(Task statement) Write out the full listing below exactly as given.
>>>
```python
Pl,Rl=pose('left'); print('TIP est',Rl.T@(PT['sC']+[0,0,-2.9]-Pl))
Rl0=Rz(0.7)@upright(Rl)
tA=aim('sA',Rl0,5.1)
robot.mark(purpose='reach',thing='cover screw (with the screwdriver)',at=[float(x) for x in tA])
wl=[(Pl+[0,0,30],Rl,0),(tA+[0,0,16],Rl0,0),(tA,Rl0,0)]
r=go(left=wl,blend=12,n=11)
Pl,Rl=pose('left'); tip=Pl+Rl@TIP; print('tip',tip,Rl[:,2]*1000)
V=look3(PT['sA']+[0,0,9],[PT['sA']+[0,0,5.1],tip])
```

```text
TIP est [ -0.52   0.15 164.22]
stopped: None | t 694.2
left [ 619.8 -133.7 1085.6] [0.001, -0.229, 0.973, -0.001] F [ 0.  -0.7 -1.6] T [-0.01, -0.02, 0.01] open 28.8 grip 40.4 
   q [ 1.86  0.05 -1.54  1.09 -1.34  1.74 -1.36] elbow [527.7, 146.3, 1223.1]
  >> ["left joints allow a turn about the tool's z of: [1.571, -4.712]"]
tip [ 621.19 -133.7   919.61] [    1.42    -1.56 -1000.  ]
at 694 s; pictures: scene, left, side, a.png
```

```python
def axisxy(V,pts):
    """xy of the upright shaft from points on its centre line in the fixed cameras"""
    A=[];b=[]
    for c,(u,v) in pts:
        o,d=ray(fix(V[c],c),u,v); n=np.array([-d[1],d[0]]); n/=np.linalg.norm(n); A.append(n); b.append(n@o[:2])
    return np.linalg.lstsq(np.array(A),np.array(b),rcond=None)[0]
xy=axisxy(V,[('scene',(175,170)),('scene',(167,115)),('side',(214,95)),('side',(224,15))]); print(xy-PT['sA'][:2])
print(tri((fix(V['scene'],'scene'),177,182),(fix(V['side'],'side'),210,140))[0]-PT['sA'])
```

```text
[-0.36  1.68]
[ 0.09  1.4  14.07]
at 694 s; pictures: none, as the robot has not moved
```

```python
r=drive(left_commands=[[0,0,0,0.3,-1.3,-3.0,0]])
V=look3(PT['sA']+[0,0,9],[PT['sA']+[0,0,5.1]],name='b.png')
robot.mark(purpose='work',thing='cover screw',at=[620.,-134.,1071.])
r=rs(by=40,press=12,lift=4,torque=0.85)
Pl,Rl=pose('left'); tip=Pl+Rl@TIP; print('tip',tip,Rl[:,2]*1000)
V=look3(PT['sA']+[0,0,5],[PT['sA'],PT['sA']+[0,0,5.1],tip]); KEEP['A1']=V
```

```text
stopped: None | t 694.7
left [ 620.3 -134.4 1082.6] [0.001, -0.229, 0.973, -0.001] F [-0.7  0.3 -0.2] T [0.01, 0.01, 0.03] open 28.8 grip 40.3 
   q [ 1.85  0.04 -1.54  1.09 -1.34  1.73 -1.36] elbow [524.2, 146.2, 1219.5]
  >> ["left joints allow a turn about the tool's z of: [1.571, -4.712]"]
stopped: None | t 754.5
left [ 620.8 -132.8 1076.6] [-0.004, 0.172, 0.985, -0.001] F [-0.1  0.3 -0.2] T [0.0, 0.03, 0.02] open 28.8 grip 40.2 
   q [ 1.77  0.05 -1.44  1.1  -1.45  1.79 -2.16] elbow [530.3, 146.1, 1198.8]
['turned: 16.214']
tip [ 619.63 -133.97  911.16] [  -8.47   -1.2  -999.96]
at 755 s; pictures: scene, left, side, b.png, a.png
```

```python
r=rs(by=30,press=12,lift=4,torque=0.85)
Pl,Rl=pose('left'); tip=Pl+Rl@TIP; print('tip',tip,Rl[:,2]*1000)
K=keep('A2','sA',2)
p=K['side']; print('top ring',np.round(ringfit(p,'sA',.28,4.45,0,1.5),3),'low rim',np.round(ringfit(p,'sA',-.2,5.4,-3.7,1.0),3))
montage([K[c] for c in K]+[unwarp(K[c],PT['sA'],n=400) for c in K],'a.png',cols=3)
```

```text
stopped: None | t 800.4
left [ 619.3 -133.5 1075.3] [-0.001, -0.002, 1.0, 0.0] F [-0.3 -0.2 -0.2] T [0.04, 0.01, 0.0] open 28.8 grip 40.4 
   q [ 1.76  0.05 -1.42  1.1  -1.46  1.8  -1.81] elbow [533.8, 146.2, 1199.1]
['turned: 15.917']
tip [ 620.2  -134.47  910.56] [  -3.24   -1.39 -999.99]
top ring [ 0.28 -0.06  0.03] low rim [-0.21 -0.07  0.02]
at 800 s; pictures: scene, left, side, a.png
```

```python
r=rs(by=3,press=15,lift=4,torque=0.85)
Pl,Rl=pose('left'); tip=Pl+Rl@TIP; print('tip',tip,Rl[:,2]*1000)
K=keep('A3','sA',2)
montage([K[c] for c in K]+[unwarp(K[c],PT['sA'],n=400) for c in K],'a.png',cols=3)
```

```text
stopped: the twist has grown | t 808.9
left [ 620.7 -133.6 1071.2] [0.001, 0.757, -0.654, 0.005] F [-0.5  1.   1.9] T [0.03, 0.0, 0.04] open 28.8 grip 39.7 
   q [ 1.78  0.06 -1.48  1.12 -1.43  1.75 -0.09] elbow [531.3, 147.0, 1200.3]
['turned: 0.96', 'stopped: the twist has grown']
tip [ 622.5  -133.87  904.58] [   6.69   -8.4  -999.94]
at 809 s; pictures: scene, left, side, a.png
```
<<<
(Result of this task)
```python
Pl,Rl=pose('left'); print('TIP est',Rl.T@(PT['sC']+[0,0,-2.9]-Pl))
Rl0=Rz(0.7)@upright(Rl)
tA=aim('sA',Rl0,5.1)
robot.mark(purpose='reach',thing='cover screw (with the screwdriver)',at=[float(x) for x in tA])
wl=[(Pl+[0,0,30],Rl,0),(tA+[0,0,16],Rl0,0),(tA,Rl0,0)]
r=go(left=wl,blend=12,n=11)
Pl,Rl=pose('left'); tip=Pl+Rl@TIP; print('tip',tip,Rl[:,2]*1000)
V=look3(PT['sA']+[0,0,9],[PT['sA']+[0,0,5.1],tip])
```

```text
TIP est [ -0.52   0.15 164.22]
stopped: None | t 694.2
left [ 619.8 -133.7 1085.6] [0.001, -0.229, 0.973, -0.001] F [ 0.  -0.7 -1.6] T [-0.01, -0.02, 0.01] open 28.8 grip 40.4 
   q [ 1.86  0.05 -1.54  1.09 -1.34  1.74 -1.36] elbow [527.7, 146.3, 1223.1]
  >> ["left joints allow a turn about the tool's z of: [1.571, -4.712]"]
tip [ 621.19 -133.7   919.61] [    1.42    -1.56 -1000.  ]
at 694 s; pictures: scene, left, side, a.png
```

```python
def axisxy(V,pts):
    """xy of the upright shaft from points on its centre line in the fixed cameras"""
    A=[];b=[]
    for c,(u,v) in pts:
        o,d=ray(fix(V[c],c),u,v); n=np.array([-d[1],d[0]]); n/=np.linalg.norm(n); A.append(n); b.append(n@o[:2])
    return np.linalg.lstsq(np.array(A),np.array(b),rcond=None)[0]
xy=axisxy(V,[('scene',(175,170)),('scene',(167,115)),('side',(214,95)),('side',(224,15))]); print(xy-PT['sA'][:2])
print(tri((fix(V['scene'],'scene'),177,182),(fix(V['side'],'side'),210,140))[0]-PT['sA'])
```

```text
[-0.36  1.68]
[ 0.09  1.4  14.07]
at 694 s; pictures: none, as the robot has not moved
```

```python
r=drive(left_commands=[[0,0,0,0.3,-1.3,-3.0,0]])
V=look3(PT['sA']+[0,0,9],[PT['sA']+[0,0,5.1]],name='b.png')
robot.mark(purpose='work',thing='cover screw',at=[620.,-134.,1071.])
r=rs(by=40,press=12,lift=4,torque=0.85)
Pl,Rl=pose('left'); tip=Pl+Rl@TIP; print('tip',tip,Rl[:,2]*1000)
V=look3(PT['sA']+[0,0,5],[PT['sA'],PT['sA']+[0,0,5.1],tip]); KEEP['A1']=V
```

```text
stopped: None | t 694.7
left [ 620.3 -134.4 1082.6] [0.001, -0.229, 0.973, -0.001] F [-0.7  0.3 -0.2] T [0.01, 0.01, 0.03] open 28.8 grip 40.3 
   q [ 1.85  0.04 -1.54  1.09 -1.34  1.73 -1.36] elbow [524.2, 146.2, 1219.5]
  >> ["left joints allow a turn about the tool's z of: [1.571, -4.712]"]
stopped: None | t 754.5
left [ 620.8 -132.8 1076.6] [-0.004, 0.172, 0.985, -0.001] F [-0.1  0.3 -0.2] T [0.0, 0.03, 0.02] open 28.8 grip 40.2 
   q [ 1.77  0.05 -1.44  1.1  -1.45  1.79 -2.16] elbow [530.3, 146.1, 1198.8]
['turned: 16.214']
tip [ 619.63 -133.97  911.16] [  -8.47   -1.2  -999.96]
at 755 s; pictures: scene, left, side, b.png, a.png
```

```python
r=rs(by=30,press=12,lift=4,torque=0.85)
Pl,Rl=pose('left'); tip=Pl+Rl@TIP; print('tip',tip,Rl[:,2]*1000)
K=keep('A2','sA',2)
p=K['side']; print('top ring',np.round(ringfit(p,'sA',.28,4.45,0,1.5),3),'low rim',np.round(ringfit(p,'sA',-.2,5.4,-3.7,1.0),3))
montage([K[c] for c in K]+[unwarp(K[c],PT['sA'],n=400) for c in K],'a.png',cols=3)
```

```text
stopped: None | t 800.4
left [ 619.3 -133.5 1075.3] [-0.001, -0.002, 1.0, 0.0] F [-0.3 -0.2 -0.2] T [0.04, 0.01, 0.0] open 28.8 grip 40.4 
   q [ 1.76  0.05 -1.42  1.1  -1.46  1.8  -1.81] elbow [533.8, 146.2, 1199.1]
['turned: 15.917']
tip [ 620.2  -134.47  910.56] [  -3.24   -1.39 -999.99]
top ring [ 0.28 -0.06  0.03] low rim [-0.21 -0.07  0.02]
at 800 s; pictures: scene, left, side, a.png
```

```python
r=rs(by=3,press=15,lift=4,torque=0.85)
Pl,Rl=pose('left'); tip=Pl+Rl@TIP; print('tip',tip,Rl[:,2]*1000)
K=keep('A3','sA',2)
montage([K[c] for c in K]+[unwarp(K[c],PT['sA'],n=400) for c in K],'a.png',cols=3)
```

```text
stopped: the twist has grown | t 808.9
left [ 620.7 -133.6 1071.2] [0.001, 0.757, -0.654, 0.005] F [-0.5  1.   1.9] T [0.03, 0.0, 0.04] open 28.8 grip 39.7 
   q [ 1.78  0.06 -1.48  1.12 -1.43  1.75 -0.09] elbow [531.3, 147.0, 1200.3]
['turned: 0.96', 'stopped: the twist has grown']
tip [ 622.5  -133.87  904.58] [   6.69   -8.4  -999.94]
at 809 s; pictures: scene, left, side, a.png
```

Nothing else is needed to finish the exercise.